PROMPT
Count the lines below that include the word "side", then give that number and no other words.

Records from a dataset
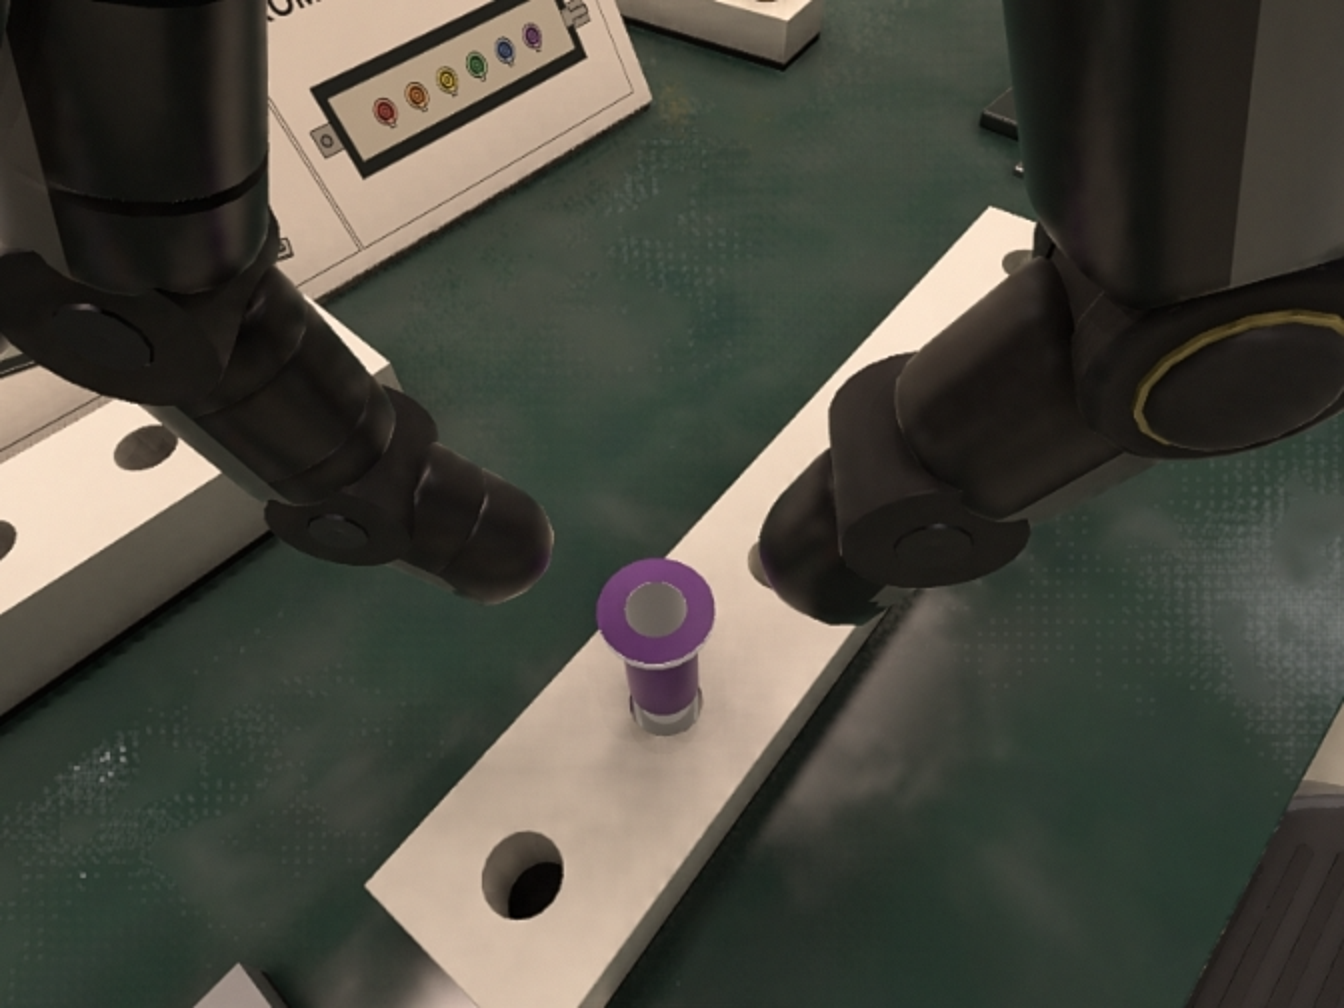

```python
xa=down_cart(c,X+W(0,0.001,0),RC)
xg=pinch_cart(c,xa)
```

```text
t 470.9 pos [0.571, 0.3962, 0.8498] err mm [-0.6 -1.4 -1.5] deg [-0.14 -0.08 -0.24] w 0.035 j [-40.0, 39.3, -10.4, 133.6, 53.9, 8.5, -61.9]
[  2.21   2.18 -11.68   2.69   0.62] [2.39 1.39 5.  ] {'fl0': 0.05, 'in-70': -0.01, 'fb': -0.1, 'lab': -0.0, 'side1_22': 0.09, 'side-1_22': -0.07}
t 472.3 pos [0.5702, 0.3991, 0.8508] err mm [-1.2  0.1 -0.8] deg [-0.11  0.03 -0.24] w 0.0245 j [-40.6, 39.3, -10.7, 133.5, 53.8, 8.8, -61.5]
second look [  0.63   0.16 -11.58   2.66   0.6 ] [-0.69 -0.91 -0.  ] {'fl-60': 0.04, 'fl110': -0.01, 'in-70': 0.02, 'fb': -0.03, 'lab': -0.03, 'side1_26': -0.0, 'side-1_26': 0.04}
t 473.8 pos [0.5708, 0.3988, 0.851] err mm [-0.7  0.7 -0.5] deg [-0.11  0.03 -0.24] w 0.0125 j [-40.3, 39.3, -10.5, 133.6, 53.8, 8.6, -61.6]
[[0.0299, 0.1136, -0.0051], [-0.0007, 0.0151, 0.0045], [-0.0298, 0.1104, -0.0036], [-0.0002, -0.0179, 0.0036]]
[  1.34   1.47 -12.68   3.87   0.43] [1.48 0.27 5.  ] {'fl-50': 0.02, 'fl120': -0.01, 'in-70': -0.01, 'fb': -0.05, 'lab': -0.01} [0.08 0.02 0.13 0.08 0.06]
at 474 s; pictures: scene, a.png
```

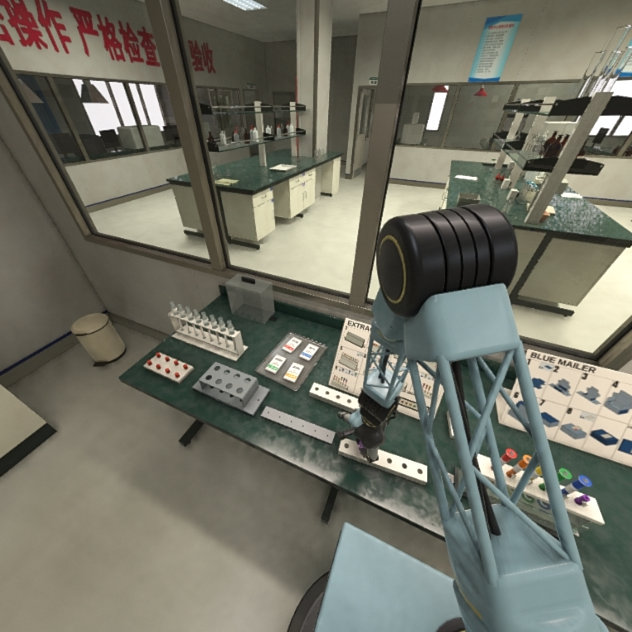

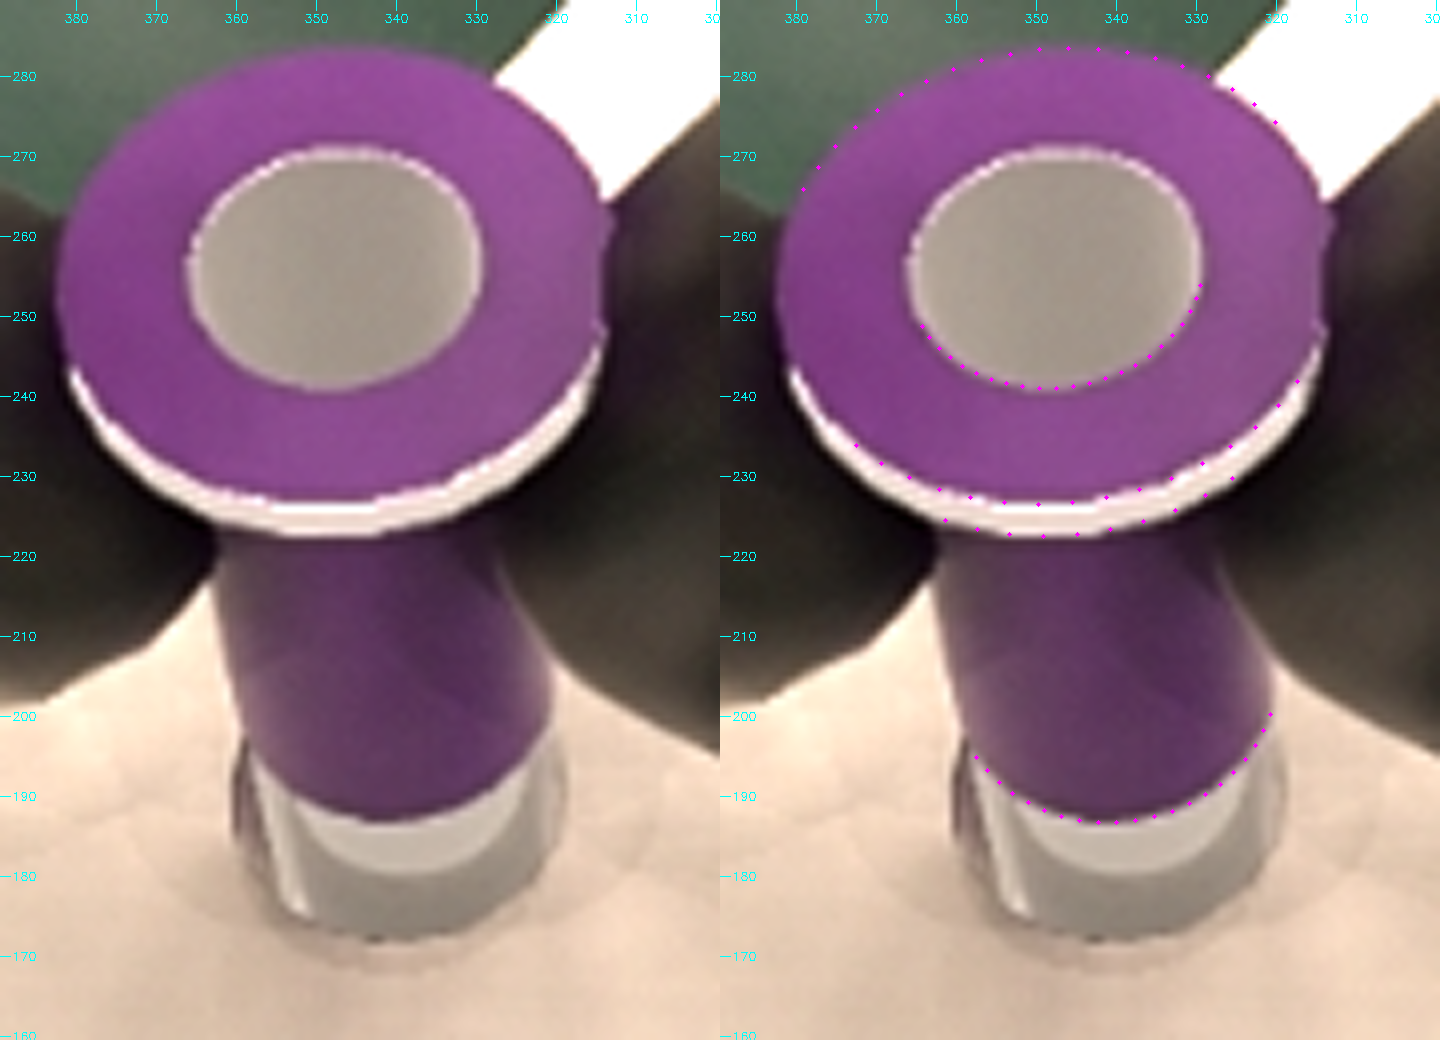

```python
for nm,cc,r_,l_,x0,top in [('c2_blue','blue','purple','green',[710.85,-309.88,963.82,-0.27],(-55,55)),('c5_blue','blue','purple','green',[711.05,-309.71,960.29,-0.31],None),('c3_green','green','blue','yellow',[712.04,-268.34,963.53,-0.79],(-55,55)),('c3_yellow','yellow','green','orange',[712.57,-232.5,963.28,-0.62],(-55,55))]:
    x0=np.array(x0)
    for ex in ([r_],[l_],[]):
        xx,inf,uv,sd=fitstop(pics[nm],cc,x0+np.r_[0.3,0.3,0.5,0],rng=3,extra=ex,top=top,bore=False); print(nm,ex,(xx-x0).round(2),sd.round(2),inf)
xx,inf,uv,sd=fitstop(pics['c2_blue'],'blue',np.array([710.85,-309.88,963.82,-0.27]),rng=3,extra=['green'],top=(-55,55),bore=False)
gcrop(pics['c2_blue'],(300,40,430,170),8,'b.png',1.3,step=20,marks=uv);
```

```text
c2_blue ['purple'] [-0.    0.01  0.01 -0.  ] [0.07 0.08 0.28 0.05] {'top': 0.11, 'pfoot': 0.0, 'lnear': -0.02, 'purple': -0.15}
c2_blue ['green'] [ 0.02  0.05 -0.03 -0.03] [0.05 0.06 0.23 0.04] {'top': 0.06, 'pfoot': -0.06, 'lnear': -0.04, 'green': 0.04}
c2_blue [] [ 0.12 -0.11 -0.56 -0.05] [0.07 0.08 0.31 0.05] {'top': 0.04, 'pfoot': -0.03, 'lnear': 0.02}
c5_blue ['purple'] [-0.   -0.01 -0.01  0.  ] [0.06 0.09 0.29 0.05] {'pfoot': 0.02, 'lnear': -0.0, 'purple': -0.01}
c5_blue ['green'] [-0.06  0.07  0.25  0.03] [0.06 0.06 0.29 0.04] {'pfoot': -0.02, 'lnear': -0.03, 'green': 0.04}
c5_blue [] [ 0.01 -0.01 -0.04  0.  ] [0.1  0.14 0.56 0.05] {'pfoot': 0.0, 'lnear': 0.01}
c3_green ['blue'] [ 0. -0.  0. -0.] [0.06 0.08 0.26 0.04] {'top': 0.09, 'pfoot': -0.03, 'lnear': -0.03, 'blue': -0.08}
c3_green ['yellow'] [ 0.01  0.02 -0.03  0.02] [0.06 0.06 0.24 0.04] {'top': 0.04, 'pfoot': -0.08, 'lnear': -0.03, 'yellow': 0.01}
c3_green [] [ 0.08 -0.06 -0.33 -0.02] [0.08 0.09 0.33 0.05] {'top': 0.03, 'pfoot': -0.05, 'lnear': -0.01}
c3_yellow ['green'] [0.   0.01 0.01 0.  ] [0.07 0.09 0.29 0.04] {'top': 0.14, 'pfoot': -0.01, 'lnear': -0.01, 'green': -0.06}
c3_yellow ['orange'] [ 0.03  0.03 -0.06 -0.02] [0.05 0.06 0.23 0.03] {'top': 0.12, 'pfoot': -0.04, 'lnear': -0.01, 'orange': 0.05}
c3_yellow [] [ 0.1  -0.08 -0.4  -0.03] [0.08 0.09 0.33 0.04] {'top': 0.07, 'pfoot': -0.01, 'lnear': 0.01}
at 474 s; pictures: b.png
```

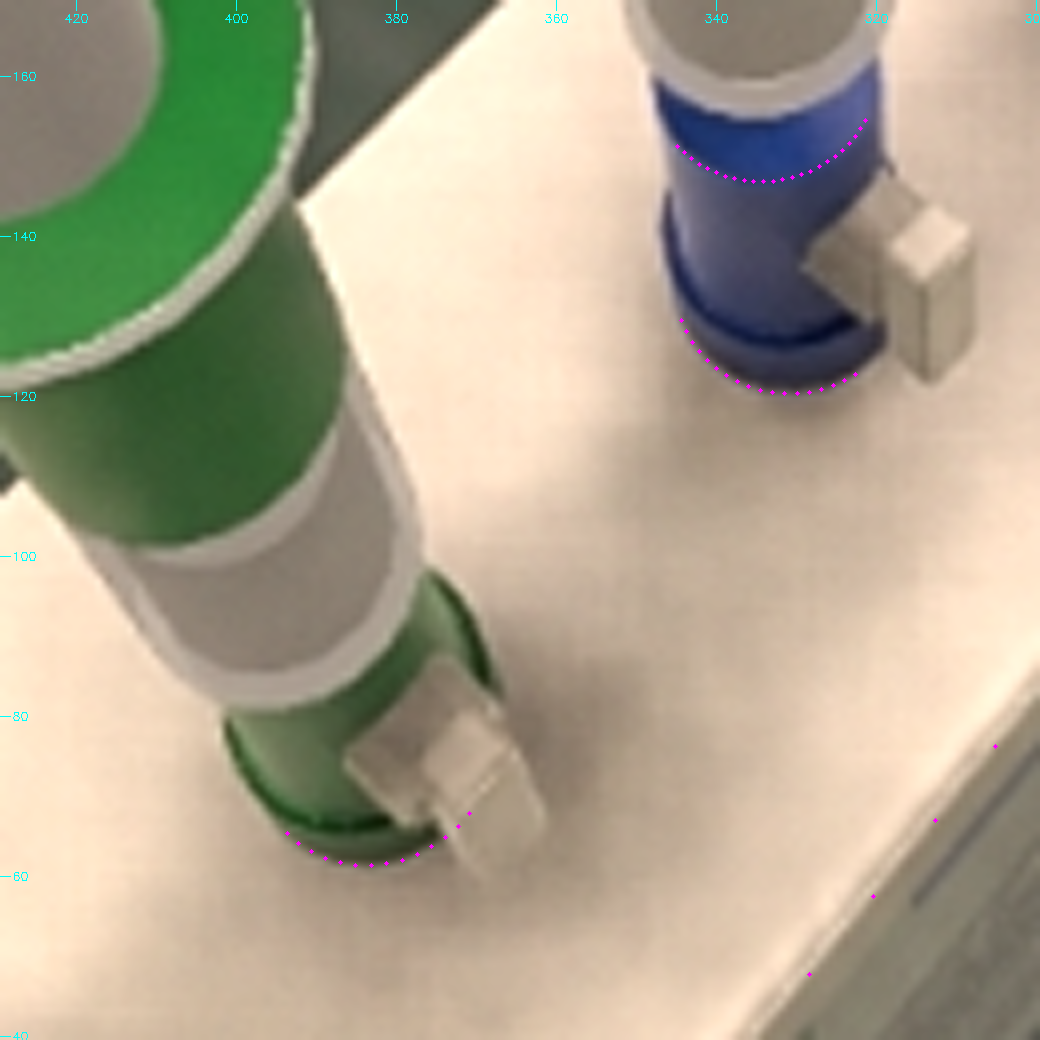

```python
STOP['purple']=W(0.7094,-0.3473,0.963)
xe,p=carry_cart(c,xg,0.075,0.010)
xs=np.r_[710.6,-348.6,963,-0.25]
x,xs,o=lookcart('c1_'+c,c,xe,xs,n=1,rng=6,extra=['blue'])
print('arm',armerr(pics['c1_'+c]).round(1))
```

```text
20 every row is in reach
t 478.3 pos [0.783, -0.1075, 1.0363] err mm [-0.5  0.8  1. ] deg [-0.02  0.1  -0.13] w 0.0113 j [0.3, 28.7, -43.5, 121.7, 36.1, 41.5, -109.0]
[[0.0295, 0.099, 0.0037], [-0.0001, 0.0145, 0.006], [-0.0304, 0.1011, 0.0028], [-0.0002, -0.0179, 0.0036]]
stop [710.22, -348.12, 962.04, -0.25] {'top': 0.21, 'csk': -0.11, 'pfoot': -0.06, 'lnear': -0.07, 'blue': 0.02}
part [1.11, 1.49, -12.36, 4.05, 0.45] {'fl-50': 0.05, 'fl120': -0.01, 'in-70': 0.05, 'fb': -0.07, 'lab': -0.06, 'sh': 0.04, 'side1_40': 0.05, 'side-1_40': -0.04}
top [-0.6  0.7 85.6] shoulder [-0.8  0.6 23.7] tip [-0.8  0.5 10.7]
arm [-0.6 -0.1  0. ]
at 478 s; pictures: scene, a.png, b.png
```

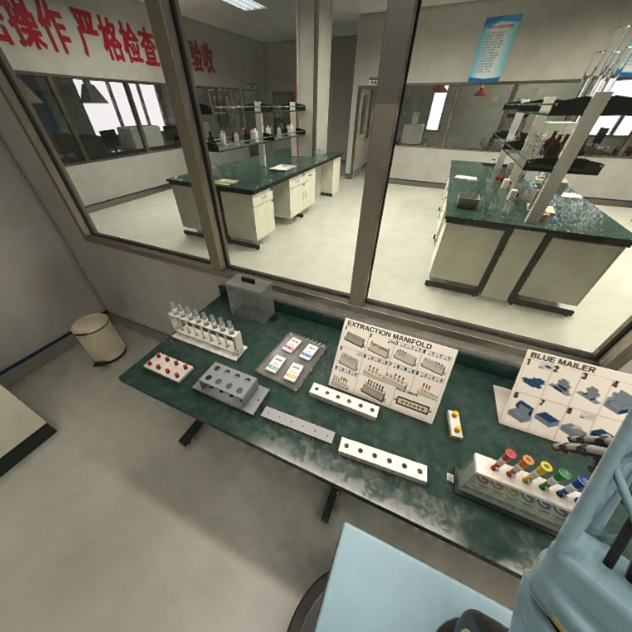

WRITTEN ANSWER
3